Since money supply is not tied to anything tangible and money is created mostly by typing into computer accounts at commercial banks and the Fed, does it even make sense to call it money supply? I've heard suggestions that "Number Supply" is a more accurate term for dollars in existence instead of money supply. Perhaps the Fed will create more numbers in their computers after their September meeting. Are you ready for Why $2K?

Thursday, September 1, 2011

Consumer Metrics Moonshot

One interesting site I follow sometimes is the Consumer Metrics Institute data on Internet purchases of durable goods. When I first discovered Consumer Metrics, I thought their near real-time methodology was unique and might off deeper insight into what was happening in the broader economy. Over time, the demographics of Internet users turned out to be skewed in some ways and diverged from other broad indices. Still, whatever is going on now with Internet purchases is showing an incredible upward rate of change and deserves some brain cycles for reflection.

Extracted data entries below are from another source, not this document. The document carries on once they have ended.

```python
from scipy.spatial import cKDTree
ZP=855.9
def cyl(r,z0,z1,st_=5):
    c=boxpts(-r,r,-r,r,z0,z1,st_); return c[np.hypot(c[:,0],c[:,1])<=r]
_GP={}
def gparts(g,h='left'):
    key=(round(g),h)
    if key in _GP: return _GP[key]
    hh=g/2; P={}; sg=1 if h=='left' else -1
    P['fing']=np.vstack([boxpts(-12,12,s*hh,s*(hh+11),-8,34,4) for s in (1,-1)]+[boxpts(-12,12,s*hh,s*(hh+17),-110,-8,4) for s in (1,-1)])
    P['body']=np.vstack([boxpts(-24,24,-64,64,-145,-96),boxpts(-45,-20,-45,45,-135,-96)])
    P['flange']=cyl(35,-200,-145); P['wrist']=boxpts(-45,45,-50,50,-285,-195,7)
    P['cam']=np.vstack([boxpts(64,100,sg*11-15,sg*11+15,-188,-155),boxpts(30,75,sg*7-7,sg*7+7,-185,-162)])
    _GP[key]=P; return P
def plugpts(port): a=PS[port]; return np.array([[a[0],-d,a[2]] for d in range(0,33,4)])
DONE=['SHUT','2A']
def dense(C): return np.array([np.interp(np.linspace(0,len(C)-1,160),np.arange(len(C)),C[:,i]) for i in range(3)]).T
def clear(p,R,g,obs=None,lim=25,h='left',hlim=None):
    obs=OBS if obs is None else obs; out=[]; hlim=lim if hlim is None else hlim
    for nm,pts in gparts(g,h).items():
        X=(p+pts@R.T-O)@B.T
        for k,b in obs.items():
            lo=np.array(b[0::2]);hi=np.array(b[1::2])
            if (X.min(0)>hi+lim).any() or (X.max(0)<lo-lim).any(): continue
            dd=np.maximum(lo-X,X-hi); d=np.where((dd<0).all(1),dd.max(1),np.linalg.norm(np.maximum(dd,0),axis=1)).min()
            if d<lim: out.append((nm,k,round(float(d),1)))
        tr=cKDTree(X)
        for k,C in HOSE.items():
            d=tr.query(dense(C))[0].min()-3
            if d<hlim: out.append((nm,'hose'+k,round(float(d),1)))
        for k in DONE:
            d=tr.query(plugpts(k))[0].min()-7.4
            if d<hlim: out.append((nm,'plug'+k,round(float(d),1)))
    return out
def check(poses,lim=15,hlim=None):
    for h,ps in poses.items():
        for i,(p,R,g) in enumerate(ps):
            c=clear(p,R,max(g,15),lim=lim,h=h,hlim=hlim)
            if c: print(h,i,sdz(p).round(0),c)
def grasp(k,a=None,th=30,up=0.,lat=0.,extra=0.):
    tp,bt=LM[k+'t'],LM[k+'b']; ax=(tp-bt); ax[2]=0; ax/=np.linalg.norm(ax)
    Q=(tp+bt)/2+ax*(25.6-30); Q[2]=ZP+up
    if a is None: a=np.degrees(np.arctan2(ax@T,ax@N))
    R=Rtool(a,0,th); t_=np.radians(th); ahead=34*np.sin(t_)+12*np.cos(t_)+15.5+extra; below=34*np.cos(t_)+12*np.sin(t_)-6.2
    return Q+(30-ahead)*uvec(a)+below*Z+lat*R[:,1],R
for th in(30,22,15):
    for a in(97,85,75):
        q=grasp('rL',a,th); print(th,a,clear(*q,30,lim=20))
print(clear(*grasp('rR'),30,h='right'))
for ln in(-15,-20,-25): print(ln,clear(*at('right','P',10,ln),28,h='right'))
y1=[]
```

There are a couple of possibilities that come to mind. One, Internet consumers on a large scale decided to spend a lot of money online all at the same time because they all came into some new money (tax refunds, raises at work, inheritances). Maybe they all had appliances break over the summer and are replacing them. Anyway, that is one possible theme. A darker idea might be that they are nearly tapped out and decided to buy a bunch of new stuff on credit before declaring bankruptcy within the next six months. There could also be another explanation like the data feed is invalid for some reason or is reporting different information. Consumer Metrics itself seems to take the more positive view that this is a spending phenomenon that will reflect a stronger recovery in the government reported numbers in about 6 months.